グリサースト

04 水の守り神 グリフカーム 


 リリーは南に位置する守り神グリフカームがいる神殿を目指して空を飛んでいた。地上は砂が一面に広がっている。広場以外で飛ぶことがなかったので、なかなか上手く箒を使いこなさせていない。魔力が削られていく感じがもするし、今まで感じないほど額に汗が流れて暑かった。頭がフラフラする。あまりこんな暑さを感じ経験がなかった。


 『とりあえず、南に向かって進みなさい。人が何人も立てるような大きな岩が見えてきたら、その場所の近くに神殿はある』とモリンの声が頭の中で聞こえてきた。
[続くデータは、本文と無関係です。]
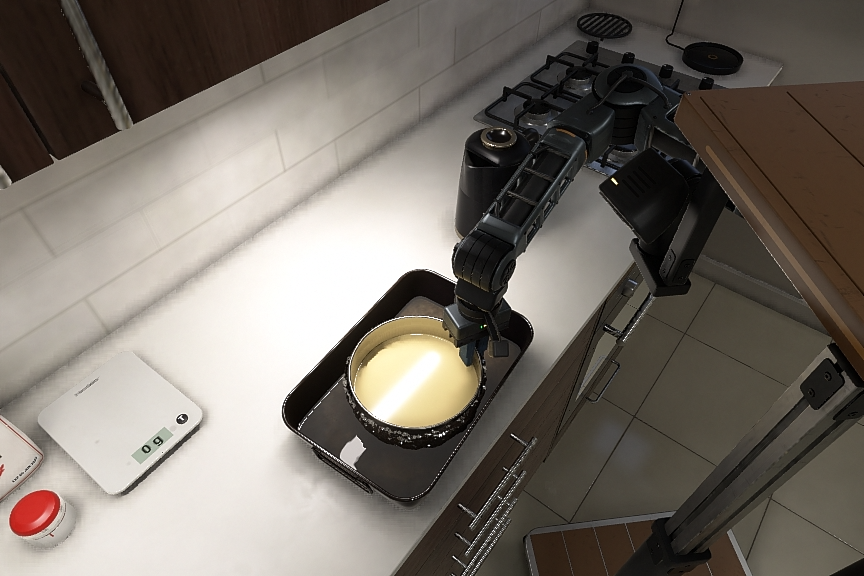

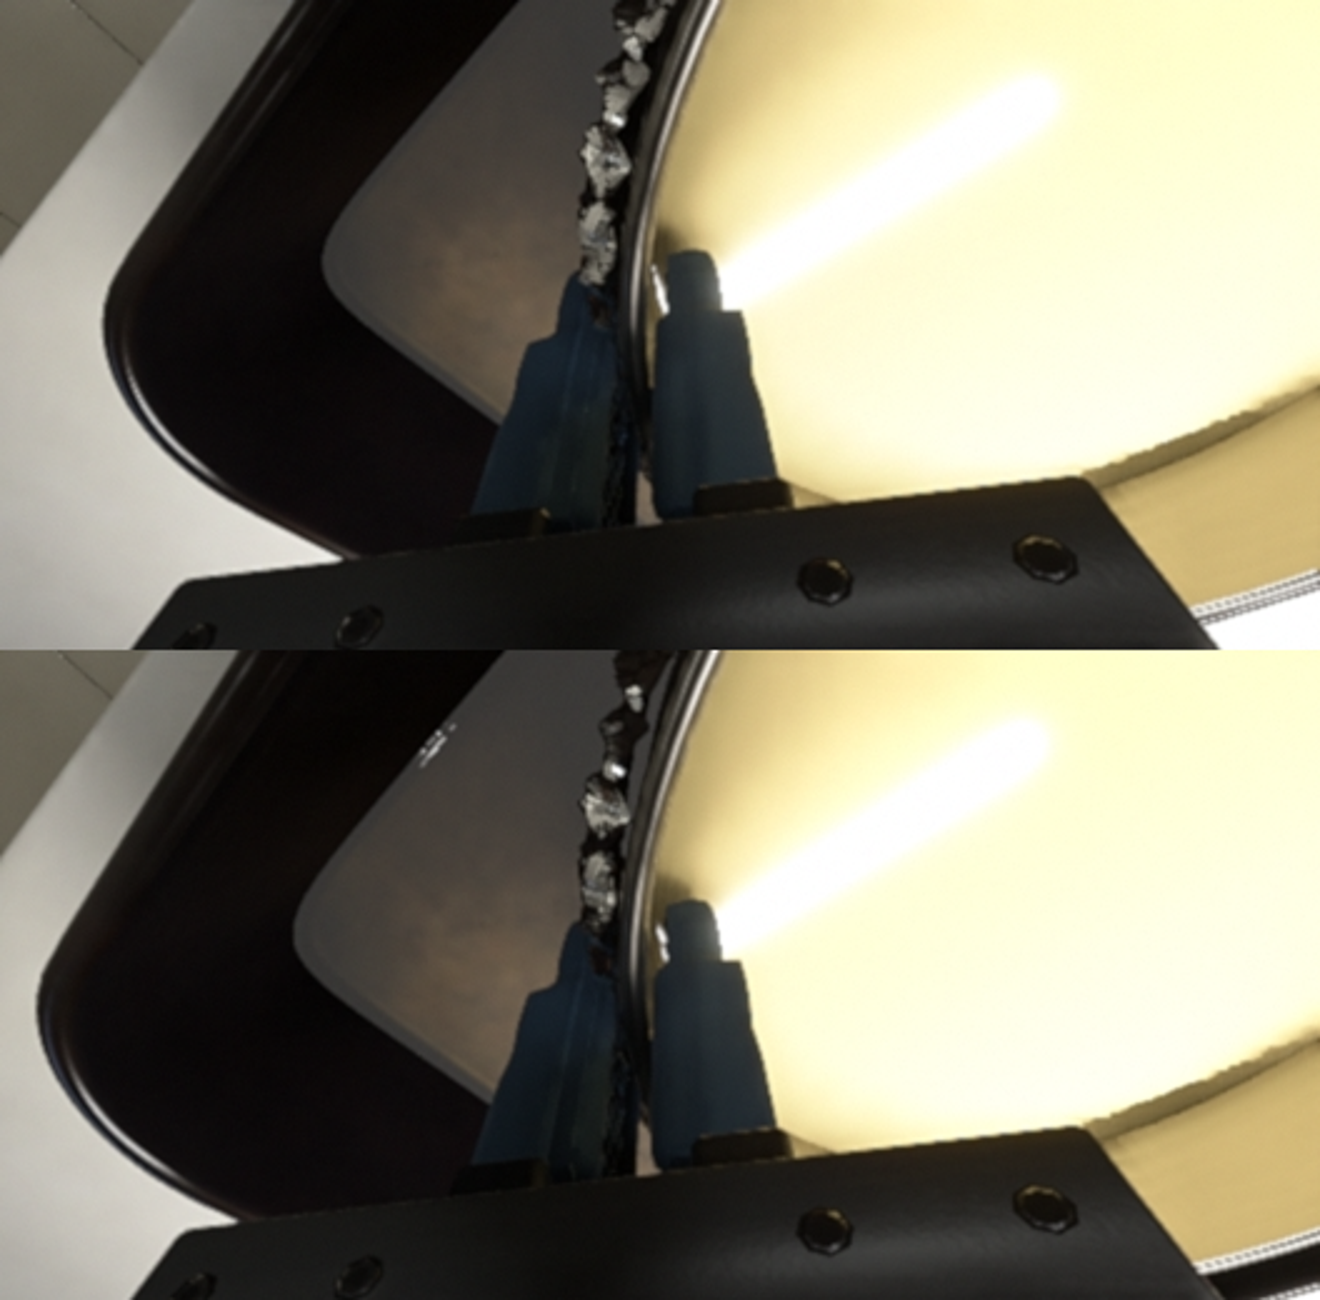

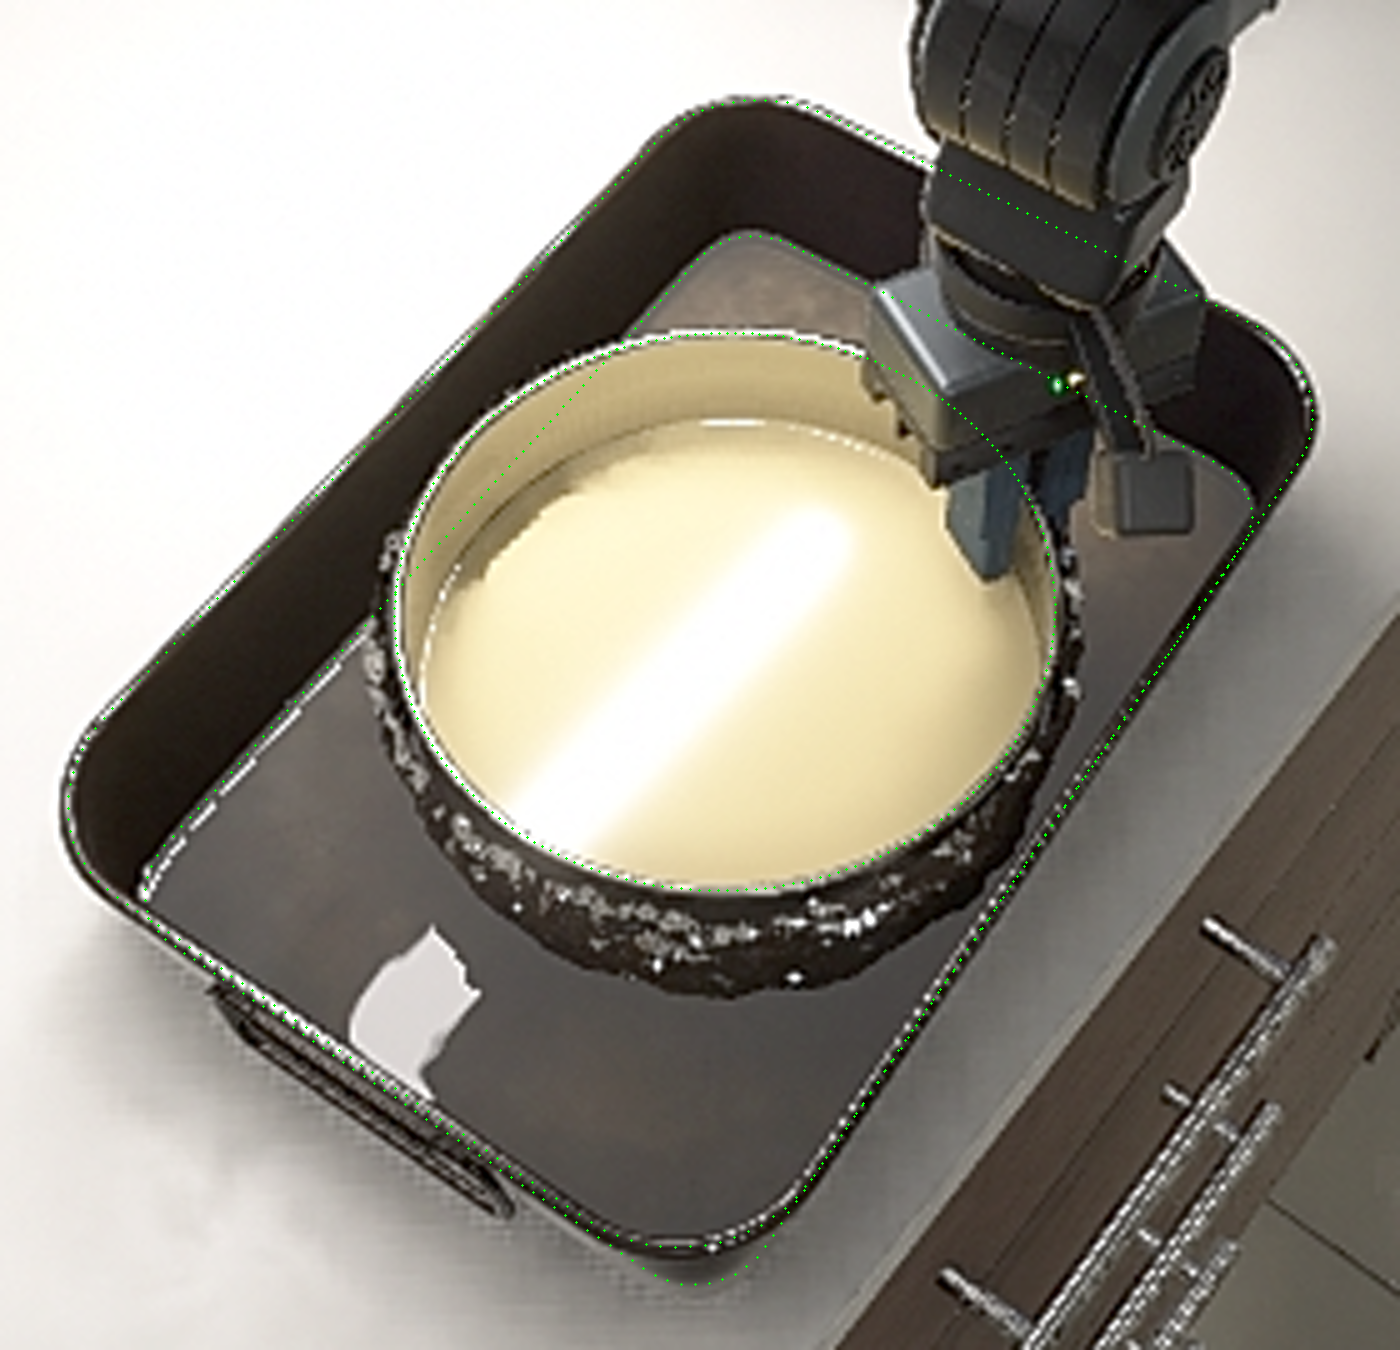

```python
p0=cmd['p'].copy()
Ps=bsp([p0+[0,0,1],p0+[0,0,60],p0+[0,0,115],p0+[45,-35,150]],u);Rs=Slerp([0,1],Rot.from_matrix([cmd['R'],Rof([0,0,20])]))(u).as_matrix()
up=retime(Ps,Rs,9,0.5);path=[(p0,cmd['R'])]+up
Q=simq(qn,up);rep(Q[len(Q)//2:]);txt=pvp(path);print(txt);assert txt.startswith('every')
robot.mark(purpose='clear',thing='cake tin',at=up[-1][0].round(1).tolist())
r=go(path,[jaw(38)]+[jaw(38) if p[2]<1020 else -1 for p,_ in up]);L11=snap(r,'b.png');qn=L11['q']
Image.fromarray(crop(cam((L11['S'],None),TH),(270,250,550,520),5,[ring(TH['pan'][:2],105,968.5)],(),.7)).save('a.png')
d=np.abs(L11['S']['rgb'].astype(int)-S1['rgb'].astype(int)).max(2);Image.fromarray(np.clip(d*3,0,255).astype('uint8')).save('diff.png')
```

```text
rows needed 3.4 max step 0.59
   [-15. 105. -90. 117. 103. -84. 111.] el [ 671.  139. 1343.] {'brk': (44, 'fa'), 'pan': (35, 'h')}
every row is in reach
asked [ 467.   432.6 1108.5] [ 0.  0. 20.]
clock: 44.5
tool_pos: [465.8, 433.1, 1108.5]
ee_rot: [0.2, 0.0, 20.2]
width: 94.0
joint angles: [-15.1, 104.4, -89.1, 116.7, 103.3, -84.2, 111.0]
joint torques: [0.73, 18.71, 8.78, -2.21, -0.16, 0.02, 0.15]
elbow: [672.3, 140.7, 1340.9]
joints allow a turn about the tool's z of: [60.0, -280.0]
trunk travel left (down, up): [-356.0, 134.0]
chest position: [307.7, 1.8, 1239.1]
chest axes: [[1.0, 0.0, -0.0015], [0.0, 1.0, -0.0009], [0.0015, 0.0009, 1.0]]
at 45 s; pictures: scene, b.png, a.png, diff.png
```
基本的に5つの神殿のうち、4つ神殿は海の側にあるらしい。もう1つは4つの神殿の中央にあると言われている。そこは最後に行くことになっている。

 南に進むしかない。目印は、大きな岩だが、それらしいものは見当たらない。一面が砂だらけで、本当に岩などあるのだろうかと不安はあるものの、進むしかなかった。


 遠くに岩らしいものが見えてきた。5人ほど立ってそうな大きな岩だった。だんだんと霧に包まれていく。霧が濃くなって、目の前がよく見えなくなっていく。心臓がふわりふわりと鼓動が高鳴って、体中に緊張が走っていていく。白くもやが続いてく。そして、霧が抜けた。そこに朽ち果てたような建物が見てきた。地上に下降して、建物の導くように石で出来ている道のようなものが建物に続いていた。そこに降りると、砂浜より1メートルほど、高く建てられていた。そこ以外はすべてが砂で覆われていた。

 神殿と思われる建物も近づくと、何層にも石が重なって枝が巻き付いている。水もないのに枝は緑に生い茂っている。、中に入って行った。奥に進んで行くと、小屋でモリンの魔法で見た映像のドレスの女性の石像が椅子に座っていた。


 その石像は、一番奥の中央にひっそりとたたずんでいて、周りに水が滝のように流れていた。神殿の外では、水の音など、一切してこなかった。どこから、この水はやって来ているのかも分からなかった。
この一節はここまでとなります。